As a test of the presumption, has anyone on this list ever
had a CDRH auditor in their facility, other than related to
a laser light show?


Regards,

Peter L. Tarver, PE
Product Safety Manager
Sanmina-SCI Homologation Services
peter.tar...@sanmina-sci.com

> -----Original Message-----
> From: Massey, Doug C.
> Sent: Wednesday, March 13, 2002 6:51 AM
>
> Hi Jeffrey,
> I've seen answers to this post regarding
> enforcement of the IEC standard, as
> well as to the CDRH rules. However, no one has
> mentioned FDA audits.
>
> The FDA does conduct periodic audits at the
> manufacturer's location as
> reported in the Product Reports and Annual
> Reports submitted to them. The
> auditor will check record keeping, quality
> control, and product design
> aspects such as proper labeling. My company has
> been producing laser
> products for many years, and only one audit has
> been conducted, that anyone
> can remember. I was the representative during
> that audit, and I commend the
> auditor on his professionalism and thoroughness.
> The auditor was a pleasure
> to work with, but he was very thorough.

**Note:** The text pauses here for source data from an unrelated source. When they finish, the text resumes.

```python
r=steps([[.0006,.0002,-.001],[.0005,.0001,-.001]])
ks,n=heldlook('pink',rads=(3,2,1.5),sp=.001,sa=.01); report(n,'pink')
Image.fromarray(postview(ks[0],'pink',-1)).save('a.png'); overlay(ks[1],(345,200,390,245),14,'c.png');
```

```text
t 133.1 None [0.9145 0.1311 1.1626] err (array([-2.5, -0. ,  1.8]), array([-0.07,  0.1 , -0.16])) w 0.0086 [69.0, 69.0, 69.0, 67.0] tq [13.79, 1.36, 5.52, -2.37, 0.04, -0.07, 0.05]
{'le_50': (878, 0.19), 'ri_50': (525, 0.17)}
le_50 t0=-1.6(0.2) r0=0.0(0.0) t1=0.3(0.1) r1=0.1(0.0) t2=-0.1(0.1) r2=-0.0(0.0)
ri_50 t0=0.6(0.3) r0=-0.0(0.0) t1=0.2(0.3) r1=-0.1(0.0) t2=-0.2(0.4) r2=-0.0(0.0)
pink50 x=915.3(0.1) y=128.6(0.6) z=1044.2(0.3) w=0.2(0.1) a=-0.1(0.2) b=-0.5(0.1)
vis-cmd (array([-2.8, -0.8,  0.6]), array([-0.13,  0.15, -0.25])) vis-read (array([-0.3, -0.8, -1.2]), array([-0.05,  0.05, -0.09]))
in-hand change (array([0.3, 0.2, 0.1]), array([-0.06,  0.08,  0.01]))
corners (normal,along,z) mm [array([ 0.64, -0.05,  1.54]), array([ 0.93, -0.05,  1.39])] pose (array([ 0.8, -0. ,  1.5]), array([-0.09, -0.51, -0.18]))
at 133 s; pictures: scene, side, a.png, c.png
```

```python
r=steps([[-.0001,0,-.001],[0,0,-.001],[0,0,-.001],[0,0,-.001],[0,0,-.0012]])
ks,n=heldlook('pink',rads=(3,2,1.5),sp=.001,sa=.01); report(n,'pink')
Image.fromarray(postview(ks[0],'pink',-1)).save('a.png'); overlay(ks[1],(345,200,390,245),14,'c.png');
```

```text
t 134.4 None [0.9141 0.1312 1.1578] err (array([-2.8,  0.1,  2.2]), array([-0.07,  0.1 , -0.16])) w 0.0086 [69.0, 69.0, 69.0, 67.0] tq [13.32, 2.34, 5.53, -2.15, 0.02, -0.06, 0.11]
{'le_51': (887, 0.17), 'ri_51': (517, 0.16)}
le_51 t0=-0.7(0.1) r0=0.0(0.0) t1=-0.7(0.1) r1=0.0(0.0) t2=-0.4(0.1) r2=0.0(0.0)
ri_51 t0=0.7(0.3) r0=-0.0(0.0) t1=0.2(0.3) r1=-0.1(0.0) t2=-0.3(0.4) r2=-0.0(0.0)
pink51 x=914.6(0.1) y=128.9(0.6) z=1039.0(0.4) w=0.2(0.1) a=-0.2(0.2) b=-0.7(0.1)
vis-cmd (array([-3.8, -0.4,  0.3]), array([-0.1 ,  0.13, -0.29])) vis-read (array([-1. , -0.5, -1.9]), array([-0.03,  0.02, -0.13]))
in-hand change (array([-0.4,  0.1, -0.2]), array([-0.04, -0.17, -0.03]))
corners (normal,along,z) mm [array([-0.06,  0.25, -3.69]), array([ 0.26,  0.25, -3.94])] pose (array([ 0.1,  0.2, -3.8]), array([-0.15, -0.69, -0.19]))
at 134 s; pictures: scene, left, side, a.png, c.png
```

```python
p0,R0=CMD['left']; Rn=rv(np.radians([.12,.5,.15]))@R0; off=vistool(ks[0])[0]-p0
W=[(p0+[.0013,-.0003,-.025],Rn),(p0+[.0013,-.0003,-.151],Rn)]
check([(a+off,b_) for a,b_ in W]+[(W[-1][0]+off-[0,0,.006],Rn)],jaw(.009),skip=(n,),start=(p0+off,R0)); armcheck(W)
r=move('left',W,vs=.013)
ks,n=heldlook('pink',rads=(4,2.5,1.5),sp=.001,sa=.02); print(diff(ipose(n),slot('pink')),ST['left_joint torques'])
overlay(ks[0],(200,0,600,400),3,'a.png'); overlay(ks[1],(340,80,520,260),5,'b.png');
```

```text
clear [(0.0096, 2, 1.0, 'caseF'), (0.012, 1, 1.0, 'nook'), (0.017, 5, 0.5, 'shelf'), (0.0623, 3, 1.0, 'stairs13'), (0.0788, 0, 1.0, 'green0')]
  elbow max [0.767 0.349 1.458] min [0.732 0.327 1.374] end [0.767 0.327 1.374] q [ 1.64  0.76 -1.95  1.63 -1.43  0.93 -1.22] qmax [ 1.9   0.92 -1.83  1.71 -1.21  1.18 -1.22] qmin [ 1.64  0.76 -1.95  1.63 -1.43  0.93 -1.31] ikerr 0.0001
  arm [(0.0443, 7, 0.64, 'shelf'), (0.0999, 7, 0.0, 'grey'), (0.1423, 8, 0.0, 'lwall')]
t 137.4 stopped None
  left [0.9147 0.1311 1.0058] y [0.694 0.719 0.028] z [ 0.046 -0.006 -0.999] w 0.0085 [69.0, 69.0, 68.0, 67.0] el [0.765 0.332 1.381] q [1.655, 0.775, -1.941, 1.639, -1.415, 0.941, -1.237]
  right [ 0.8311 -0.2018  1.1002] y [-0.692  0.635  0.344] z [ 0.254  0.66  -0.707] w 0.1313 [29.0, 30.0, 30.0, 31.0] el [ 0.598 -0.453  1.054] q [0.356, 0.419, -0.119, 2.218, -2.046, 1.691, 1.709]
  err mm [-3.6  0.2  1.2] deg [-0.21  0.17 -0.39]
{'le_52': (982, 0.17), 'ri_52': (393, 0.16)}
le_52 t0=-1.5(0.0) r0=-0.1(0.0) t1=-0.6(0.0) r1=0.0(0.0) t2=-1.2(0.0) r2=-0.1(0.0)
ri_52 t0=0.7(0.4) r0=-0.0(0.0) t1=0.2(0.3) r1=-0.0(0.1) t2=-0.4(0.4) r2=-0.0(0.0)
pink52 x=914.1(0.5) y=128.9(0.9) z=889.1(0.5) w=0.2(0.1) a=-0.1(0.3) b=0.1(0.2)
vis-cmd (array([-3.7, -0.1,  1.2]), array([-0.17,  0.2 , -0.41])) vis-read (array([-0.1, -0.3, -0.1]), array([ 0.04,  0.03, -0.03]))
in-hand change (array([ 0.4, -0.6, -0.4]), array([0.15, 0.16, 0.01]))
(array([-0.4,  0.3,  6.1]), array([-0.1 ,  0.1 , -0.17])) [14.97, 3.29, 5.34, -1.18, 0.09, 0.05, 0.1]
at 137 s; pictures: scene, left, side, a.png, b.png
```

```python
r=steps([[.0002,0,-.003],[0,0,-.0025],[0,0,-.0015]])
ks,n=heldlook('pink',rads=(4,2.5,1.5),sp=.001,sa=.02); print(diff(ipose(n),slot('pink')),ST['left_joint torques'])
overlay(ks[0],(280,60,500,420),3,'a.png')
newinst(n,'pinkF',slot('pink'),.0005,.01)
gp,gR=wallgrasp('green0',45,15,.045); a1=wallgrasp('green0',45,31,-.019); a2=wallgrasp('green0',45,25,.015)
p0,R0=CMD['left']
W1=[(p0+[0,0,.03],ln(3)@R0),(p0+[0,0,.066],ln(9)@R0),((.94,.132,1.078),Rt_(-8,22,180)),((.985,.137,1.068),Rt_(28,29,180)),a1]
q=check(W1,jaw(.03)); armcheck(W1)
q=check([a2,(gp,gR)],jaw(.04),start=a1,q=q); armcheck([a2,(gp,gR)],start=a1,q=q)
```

Rather
> than a 'let me see what I can
> nail you on' attitude, the auditor I dealt with
> had a 'let me see if I can
> help you improve your compliance process'
> attitude. The auditor will call
> ahead and let you know the date for the audit -
> an appreciated courtesy, but
> the date is not negotiable.
>
> Note that the FDA only has jurisdiction over
> manufacturing locations within
> the US. That's why it falls largely to customs to
> enforce imported goods, I
> presume. It is also noteworthy that the FDA has a
> very broad scope and
> generally has much bigger fish to fry than a
> manufacturer of low-power laser
> devices - I think that's why the frequency of
> audits for manufacturers like
> us is so low. You may never have the pleasure.
>
> For complete information about penalties and
> other administrative topics,
> check
> http://www.fda.gov/cdrh/radhlth/fdcact5c.html ,
> the Electronic Product
> Radiation Control section of the Federal Food,
> Drug, and Cosmetic Act.
> Section 360pp covers Enforcement and Penalties.
>
> Hope this helps.
>
> Doug Massey
> Lead Regulatory Engineer
> LXE, Inc.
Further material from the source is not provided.